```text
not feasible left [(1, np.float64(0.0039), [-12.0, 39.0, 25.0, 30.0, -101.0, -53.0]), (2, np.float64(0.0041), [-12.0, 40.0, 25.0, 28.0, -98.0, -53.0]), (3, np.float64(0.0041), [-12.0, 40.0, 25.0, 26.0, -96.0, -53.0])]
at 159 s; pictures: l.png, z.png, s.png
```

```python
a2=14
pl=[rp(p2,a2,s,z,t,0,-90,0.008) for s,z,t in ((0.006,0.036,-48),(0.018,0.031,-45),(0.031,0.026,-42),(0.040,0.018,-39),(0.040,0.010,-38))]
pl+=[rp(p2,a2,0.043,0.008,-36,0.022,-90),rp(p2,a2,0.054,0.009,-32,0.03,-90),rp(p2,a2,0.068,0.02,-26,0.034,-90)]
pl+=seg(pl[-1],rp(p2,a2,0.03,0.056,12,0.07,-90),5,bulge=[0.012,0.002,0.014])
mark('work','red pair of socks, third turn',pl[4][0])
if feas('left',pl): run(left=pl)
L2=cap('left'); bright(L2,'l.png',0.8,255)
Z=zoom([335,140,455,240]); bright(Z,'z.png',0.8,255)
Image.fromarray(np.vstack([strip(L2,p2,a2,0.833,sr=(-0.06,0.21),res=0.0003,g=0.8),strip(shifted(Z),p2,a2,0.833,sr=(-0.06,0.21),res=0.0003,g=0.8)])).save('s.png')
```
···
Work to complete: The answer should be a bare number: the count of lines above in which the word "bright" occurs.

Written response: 2